A weightlifter holds a $1,300 $N barbell $1$ meter above the ground. One end of a $2$-meter-long chain hangs from the center of the barbell. The chain has a total weight of $600$ N. How much work (in J) is required to lift the barbell to a height of $2$ m?
What is the average force (average with respect to height of the barbell from the ground) exerted by the weightlifter in the process?
For number one, I am aware that the formula for this problem is Work = Force x Distance. However, I don't know how this is supposed to be set up. I have previously tried to add the two forces ($1300$ N and $600$ N) together and multiplied it by the distance ($2$ m), but it was wrong. I'm not sure what else could be done here.
As for number two, I am not sure where to go from there, either. All I know is that I have to set up an integral from 0 to 2 with respect to dy and multiply that value by a scale factor of 1/2.

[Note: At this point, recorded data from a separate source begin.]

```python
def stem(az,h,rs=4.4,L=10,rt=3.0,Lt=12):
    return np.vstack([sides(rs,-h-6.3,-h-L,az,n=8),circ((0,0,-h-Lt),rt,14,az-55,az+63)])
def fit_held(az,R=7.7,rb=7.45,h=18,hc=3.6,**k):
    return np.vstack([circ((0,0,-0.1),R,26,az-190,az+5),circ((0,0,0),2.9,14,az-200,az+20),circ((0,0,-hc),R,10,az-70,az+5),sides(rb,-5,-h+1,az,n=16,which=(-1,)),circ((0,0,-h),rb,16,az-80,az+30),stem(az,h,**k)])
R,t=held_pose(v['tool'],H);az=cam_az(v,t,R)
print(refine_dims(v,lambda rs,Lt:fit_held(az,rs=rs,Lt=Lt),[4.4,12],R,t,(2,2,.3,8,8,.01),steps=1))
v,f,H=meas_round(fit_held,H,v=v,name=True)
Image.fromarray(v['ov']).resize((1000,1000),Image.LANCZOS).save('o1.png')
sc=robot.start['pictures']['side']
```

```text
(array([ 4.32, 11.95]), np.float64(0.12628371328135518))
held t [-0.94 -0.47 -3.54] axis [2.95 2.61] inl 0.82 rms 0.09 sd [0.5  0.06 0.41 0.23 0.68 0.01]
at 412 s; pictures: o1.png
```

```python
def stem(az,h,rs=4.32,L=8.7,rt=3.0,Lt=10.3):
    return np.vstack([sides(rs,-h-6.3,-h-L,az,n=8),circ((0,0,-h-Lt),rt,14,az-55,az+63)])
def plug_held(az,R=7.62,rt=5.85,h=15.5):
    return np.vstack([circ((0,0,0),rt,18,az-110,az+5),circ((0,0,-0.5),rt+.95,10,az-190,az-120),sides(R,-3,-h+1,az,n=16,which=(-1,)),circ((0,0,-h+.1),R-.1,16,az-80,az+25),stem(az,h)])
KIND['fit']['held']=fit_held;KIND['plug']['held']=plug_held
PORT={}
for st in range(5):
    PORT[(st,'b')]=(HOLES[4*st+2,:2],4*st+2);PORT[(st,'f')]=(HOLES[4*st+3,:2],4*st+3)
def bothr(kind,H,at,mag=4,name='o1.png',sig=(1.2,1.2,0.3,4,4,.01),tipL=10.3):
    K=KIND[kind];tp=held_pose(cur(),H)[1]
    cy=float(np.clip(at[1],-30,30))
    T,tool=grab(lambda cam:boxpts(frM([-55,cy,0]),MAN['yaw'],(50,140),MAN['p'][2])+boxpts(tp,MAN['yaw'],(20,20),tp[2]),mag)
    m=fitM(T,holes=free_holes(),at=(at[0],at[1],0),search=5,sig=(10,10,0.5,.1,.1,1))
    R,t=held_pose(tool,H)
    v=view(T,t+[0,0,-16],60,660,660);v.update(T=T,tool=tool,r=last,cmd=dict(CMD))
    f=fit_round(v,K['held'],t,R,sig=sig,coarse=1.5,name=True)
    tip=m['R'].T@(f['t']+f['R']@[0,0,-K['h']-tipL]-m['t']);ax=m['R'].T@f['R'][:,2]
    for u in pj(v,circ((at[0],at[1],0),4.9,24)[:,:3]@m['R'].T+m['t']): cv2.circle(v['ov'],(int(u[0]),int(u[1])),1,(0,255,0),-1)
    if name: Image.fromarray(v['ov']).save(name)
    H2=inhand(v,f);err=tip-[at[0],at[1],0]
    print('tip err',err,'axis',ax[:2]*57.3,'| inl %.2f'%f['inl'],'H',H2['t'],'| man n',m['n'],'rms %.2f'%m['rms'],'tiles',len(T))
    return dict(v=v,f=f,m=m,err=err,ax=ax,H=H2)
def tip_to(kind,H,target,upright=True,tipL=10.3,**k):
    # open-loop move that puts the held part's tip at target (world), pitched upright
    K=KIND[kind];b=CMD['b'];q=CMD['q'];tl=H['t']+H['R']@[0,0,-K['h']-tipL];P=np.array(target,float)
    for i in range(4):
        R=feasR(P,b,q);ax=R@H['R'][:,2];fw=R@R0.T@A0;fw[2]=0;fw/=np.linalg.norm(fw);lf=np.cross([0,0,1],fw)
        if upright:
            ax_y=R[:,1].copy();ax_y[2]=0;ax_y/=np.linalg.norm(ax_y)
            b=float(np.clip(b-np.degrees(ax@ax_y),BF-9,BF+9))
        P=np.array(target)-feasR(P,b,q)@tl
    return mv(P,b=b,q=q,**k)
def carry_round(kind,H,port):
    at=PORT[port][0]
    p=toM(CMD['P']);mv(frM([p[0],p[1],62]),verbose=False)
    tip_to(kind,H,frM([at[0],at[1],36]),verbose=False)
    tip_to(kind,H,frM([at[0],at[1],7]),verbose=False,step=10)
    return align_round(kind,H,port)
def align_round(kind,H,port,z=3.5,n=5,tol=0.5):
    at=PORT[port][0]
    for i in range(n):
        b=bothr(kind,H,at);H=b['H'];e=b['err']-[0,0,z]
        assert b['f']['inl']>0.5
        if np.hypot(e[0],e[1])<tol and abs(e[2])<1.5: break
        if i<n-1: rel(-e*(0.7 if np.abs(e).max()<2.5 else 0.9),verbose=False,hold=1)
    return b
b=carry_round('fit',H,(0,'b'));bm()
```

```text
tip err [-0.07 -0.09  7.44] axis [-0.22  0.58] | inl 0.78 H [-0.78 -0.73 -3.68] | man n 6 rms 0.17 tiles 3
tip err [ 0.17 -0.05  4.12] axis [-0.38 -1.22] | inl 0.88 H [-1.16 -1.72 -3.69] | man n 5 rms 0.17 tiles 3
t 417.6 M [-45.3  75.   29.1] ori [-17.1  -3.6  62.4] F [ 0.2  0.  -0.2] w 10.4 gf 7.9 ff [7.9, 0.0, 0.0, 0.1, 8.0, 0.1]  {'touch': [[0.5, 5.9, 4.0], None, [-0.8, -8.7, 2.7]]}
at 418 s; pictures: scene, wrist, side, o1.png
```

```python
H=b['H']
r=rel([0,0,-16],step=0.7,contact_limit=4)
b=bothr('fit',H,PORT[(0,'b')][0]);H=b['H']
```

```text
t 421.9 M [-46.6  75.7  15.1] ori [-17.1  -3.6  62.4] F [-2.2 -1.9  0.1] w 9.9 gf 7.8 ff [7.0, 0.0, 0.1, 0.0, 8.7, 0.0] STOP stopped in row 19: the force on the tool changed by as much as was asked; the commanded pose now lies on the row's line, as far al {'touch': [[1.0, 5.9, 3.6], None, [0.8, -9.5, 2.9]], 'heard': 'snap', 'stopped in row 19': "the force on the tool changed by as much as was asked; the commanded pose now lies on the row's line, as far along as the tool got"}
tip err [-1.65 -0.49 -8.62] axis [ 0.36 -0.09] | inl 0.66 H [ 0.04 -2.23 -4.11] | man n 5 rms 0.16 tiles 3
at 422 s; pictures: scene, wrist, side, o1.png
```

Update: The chain that has not been lifted initially is assumed to still be on the ground. So the higher the barbell is lifted, the more chain that is being lifted from the ground.
Let's assume the weight$-$lifter is located at a point $2$ meters above the ground, is pulling the barbell up to his position, and can allow the part of the chain he has already lifted to go slack.
With this interpretation, we see that, initially, there is $1$ meter of chain hanging with the $1300N$ barbell attached at the other end; the weight$-$lifter need only lift $1$ meter of the chain up to his position along with the $1300N$ barbell.
Consider when the weight$-$lifter has lifted $y$ meters of the chain up to his position, where $0\leq y\leq 1$.
This means there is $1-y$ meters of chain left hanging which weighs $300(1-y)N$ along with the $1300N$ barbell.
The amount of work required to lift the chain an additional $dy$ meters is around $$dW=[300(1-y)+1300]dy$$
Therefore $$W=\int_{y=0}^{y=1}[300(1-y)+1300]dy=1450$$
is the total amount of work required.